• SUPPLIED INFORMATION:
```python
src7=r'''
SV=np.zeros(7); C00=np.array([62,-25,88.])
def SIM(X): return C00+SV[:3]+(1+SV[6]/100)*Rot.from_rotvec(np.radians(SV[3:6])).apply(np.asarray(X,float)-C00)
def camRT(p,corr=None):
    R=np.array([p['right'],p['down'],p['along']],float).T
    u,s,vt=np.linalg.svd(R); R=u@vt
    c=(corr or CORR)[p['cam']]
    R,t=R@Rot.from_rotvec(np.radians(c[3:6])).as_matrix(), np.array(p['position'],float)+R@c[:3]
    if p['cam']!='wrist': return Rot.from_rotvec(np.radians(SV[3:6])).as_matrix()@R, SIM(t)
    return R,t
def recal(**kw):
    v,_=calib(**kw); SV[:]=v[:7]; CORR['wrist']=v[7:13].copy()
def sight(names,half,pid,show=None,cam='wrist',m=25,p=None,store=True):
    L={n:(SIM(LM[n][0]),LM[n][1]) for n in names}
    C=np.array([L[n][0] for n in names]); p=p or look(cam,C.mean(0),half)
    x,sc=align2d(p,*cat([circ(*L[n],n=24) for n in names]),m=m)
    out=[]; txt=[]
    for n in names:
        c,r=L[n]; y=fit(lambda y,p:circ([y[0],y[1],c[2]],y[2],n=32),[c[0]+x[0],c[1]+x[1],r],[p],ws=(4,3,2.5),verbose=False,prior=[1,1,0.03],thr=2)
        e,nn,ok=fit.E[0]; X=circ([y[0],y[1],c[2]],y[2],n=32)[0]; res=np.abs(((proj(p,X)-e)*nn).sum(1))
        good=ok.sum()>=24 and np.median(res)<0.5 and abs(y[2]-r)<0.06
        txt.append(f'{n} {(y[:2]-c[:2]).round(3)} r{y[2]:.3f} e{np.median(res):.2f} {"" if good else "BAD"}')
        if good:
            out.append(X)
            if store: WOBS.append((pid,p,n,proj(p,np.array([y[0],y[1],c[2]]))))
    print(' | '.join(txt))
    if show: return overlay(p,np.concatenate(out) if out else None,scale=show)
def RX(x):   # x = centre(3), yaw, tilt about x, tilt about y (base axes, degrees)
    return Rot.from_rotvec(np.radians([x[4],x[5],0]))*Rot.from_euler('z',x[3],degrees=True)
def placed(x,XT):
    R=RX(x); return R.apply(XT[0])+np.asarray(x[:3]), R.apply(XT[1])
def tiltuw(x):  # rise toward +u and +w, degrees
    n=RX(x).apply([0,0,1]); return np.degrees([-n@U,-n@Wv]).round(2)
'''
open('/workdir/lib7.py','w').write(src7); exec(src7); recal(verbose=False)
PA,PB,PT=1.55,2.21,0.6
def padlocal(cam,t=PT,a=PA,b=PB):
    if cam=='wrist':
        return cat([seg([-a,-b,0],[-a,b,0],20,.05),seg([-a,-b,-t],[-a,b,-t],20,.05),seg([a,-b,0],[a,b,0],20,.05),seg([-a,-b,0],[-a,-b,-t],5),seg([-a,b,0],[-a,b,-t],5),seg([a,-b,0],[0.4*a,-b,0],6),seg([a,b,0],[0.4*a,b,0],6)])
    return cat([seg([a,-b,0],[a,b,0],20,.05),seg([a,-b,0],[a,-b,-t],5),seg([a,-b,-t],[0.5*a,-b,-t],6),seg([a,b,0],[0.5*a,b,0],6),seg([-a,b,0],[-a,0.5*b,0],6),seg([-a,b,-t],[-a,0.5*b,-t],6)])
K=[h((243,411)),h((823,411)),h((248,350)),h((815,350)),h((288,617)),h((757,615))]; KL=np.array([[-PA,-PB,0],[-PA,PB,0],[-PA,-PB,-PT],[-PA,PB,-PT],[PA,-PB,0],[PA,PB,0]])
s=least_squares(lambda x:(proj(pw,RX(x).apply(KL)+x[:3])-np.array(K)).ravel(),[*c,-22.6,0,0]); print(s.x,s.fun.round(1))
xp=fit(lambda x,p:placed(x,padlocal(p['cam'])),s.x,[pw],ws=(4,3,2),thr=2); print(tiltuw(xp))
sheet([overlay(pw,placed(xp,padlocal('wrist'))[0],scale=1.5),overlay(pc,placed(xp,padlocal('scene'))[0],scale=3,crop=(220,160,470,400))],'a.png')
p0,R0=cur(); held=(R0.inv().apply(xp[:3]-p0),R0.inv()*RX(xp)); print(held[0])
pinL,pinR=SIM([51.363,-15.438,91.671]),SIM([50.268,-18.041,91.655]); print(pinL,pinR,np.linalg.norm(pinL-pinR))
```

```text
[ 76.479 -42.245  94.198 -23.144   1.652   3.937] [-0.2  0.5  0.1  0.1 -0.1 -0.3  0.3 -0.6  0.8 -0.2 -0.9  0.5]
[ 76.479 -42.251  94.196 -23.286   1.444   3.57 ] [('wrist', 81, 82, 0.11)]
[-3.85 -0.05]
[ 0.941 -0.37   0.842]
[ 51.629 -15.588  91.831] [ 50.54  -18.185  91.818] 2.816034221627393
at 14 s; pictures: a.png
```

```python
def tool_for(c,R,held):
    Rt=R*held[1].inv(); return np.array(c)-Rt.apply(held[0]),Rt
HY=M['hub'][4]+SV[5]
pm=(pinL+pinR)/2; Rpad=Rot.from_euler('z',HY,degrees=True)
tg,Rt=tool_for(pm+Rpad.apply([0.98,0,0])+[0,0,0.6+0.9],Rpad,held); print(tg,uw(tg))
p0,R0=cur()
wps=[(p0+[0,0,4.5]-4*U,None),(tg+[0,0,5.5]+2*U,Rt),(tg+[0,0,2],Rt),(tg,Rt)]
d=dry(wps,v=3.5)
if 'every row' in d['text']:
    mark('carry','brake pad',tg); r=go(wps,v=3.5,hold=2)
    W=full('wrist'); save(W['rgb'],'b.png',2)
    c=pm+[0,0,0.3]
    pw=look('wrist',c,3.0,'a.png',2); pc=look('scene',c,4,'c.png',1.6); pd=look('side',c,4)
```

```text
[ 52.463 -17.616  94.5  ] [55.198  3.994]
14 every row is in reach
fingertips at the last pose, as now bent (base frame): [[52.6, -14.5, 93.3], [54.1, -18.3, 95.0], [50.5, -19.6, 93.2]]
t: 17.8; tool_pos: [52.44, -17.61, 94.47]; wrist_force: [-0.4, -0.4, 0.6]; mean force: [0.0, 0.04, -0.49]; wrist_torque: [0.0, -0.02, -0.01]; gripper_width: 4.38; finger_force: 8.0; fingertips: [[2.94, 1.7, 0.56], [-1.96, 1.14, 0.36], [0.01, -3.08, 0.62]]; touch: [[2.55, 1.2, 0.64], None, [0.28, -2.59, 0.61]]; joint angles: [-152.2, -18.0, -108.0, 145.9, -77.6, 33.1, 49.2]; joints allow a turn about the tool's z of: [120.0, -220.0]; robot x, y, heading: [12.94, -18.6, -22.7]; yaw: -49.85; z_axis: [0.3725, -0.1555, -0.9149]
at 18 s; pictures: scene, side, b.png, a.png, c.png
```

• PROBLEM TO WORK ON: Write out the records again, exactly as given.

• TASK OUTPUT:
```python
src7=r'''
SV=np.zeros(7); C00=np.array([62,-25,88.])
def SIM(X): return C00+SV[:3]+(1+SV[6]/100)*Rot.from_rotvec(np.radians(SV[3:6])).apply(np.asarray(X,float)-C00)
def camRT(p,corr=None):
    R=np.array([p['right'],p['down'],p['along']],float).T
    u,s,vt=np.linalg.svd(R); R=u@vt
    c=(corr or CORR)[p['cam']]
    R,t=R@Rot.from_rotvec(np.radians(c[3:6])).as_matrix(), np.array(p['position'],float)+R@c[:3]
    if p['cam']!='wrist': return Rot.from_rotvec(np.radians(SV[3:6])).as_matrix()@R, SIM(t)
    return R,t
def recal(**kw):
    v,_=calib(**kw); SV[:]=v[:7]; CORR['wrist']=v[7:13].copy()
def sight(names,half,pid,show=None,cam='wrist',m=25,p=None,store=True):
    L={n:(SIM(LM[n][0]),LM[n][1]) for n in names}
    C=np.array([L[n][0] for n in names]); p=p or look(cam,C.mean(0),half)
    x,sc=align2d(p,*cat([circ(*L[n],n=24) for n in names]),m=m)
    out=[]; txt=[]
    for n in names:
        c,r=L[n]; y=fit(lambda y,p:circ([y[0],y[1],c[2]],y[2],n=32),[c[0]+x[0],c[1]+x[1],r],[p],ws=(4,3,2.5),verbose=False,prior=[1,1,0.03],thr=2)
        e,nn,ok=fit.E[0]; X=circ([y[0],y[1],c[2]],y[2],n=32)[0]; res=np.abs(((proj(p,X)-e)*nn).sum(1))
        good=ok.sum()>=24 and np.median(res)<0.5 and abs(y[2]-r)<0.06
        txt.append(f'{n} {(y[:2]-c[:2]).round(3)} r{y[2]:.3f} e{np.median(res):.2f} {"" if good else "BAD"}')
        if good:
            out.append(X)
            if store: WOBS.append((pid,p,n,proj(p,np.array([y[0],y[1],c[2]]))))
    print(' | '.join(txt))
    if show: return overlay(p,np.concatenate(out) if out else None,scale=show)
def RX(x):   # x = centre(3), yaw, tilt about x, tilt about y (base axes, degrees)
    return Rot.from_rotvec(np.radians([x[4],x[5],0]))*Rot.from_euler('z',x[3],degrees=True)
def placed(x,XT):
    R=RX(x); return R.apply(XT[0])+np.asarray(x[:3]), R.apply(XT[1])
def tiltuw(x):  # rise toward +u and +w, degrees
    n=RX(x).apply([0,0,1]); return np.degrees([-n@U,-n@Wv]).round(2)
'''
open('/workdir/lib7.py','w').write(src7); exec(src7); recal(verbose=False)
PA,PB,PT=1.55,2.21,0.6
def padlocal(cam,t=PT,a=PA,b=PB):
    if cam=='wrist':
        return cat([seg([-a,-b,0],[-a,b,0],20,.05),seg([-a,-b,-t],[-a,b,-t],20,.05),seg([a,-b,0],[a,b,0],20,.05),seg([-a,-b,0],[-a,-b,-t],5),seg([-a,b,0],[-a,b,-t],5),seg([a,-b,0],[0.4*a,-b,0],6),seg([a,b,0],[0.4*a,b,0],6)])
    return cat([seg([a,-b,0],[a,b,0],20,.05),seg([a,-b,0],[a,-b,-t],5),seg([a,-b,-t],[0.5*a,-b,-t],6),seg([a,b,0],[0.5*a,b,0],6),seg([-a,b,0],[-a,0.5*b,0],6),seg([-a,b,-t],[-a,0.5*b,-t],6)])
K=[h((243,411)),h((823,411)),h((248,350)),h((815,350)),h((288,617)),h((757,615))]; KL=np.array([[-PA,-PB,0],[-PA,PB,0],[-PA,-PB,-PT],[-PA,PB,-PT],[PA,-PB,0],[PA,PB,0]])
s=least_squares(lambda x:(proj(pw,RX(x).apply(KL)+x[:3])-np.array(K)).ravel(),[*c,-22.6,0,0]); print(s.x,s.fun.round(1))
xp=fit(lambda x,p:placed(x,padlocal(p['cam'])),s.x,[pw],ws=(4,3,2),thr=2); print(tiltuw(xp))
sheet([overlay(pw,placed(xp,padlocal('wrist'))[0],scale=1.5),overlay(pc,placed(xp,padlocal('scene'))[0],scale=3,crop=(220,160,470,400))],'a.png')
p0,R0=cur(); held=(R0.inv().apply(xp[:3]-p0),R0.inv()*RX(xp)); print(held[0])
pinL,pinR=SIM([51.363,-15.438,91.671]),SIM([50.268,-18.041,91.655]); print(pinL,pinR,np.linalg.norm(pinL-pinR))
```

```text
[ 76.479 -42.245  94.198 -23.144   1.652   3.937] [-0.2  0.5  0.1  0.1 -0.1 -0.3  0.3 -0.6  0.8 -0.2 -0.9  0.5]
[ 76.479 -42.251  94.196 -23.286   1.444   3.57 ] [('wrist', 81, 82, 0.11)]
[-3.85 -0.05]
[ 0.941 -0.37   0.842]
[ 51.629 -15.588  91.831] [ 50.54  -18.185  91.818] 2.816034221627393
at 14 s; pictures: a.png
```

```python
def tool_for(c,R,held):
    Rt=R*held[1].inv(); return np.array(c)-Rt.apply(held[0]),Rt
HY=M['hub'][4]+SV[5]
pm=(pinL+pinR)/2; Rpad=Rot.from_euler('z',HY,degrees=True)
tg,Rt=tool_for(pm+Rpad.apply([0.98,0,0])+[0,0,0.6+0.9],Rpad,held); print(tg,uw(tg))
p0,R0=cur()
wps=[(p0+[0,0,4.5]-4*U,None),(tg+[0,0,5.5]+2*U,Rt),(tg+[0,0,2],Rt),(tg,Rt)]
d=dry(wps,v=3.5)
if 'every row' in d['text']:
    mark('carry','brake pad',tg); r=go(wps,v=3.5,hold=2)
    W=full('wrist'); save(W['rgb'],'b.png',2)
    c=pm+[0,0,0.3]
    pw=look('wrist',c,3.0,'a.png',2); pc=look('scene',c,4,'c.png',1.6); pd=look('side',c,4)
```

```text
[ 52.463 -17.616  94.5  ] [55.198  3.994]
14 every row is in reach
fingertips at the last pose, as now bent (base frame): [[52.6, -14.5, 93.3], [54.1, -18.3, 95.0], [50.5, -19.6, 93.2]]
t: 17.8; tool_pos: [52.44, -17.61, 94.47]; wrist_force: [-0.4, -0.4, 0.6]; mean force: [0.0, 0.04, -0.49]; wrist_torque: [0.0, -0.02, -0.01]; gripper_width: 4.38; finger_force: 8.0; fingertips: [[2.94, 1.7, 0.56], [-1.96, 1.14, 0.36], [0.01, -3.08, 0.62]]; touch: [[2.55, 1.2, 0.64], None, [0.28, -2.59, 0.61]]; joint angles: [-152.2, -18.0, -108.0, 145.9, -77.6, 33.1, 49.2]; joints allow a turn about the tool's z of: [120.0, -220.0]; robot x, y, heading: [12.94, -18.6, -22.7]; yaw: -49.85; z_axis: [0.3725, -0.1555, -0.9149]
at 18 s; pictures: scene, side, b.png, a.png, c.png
```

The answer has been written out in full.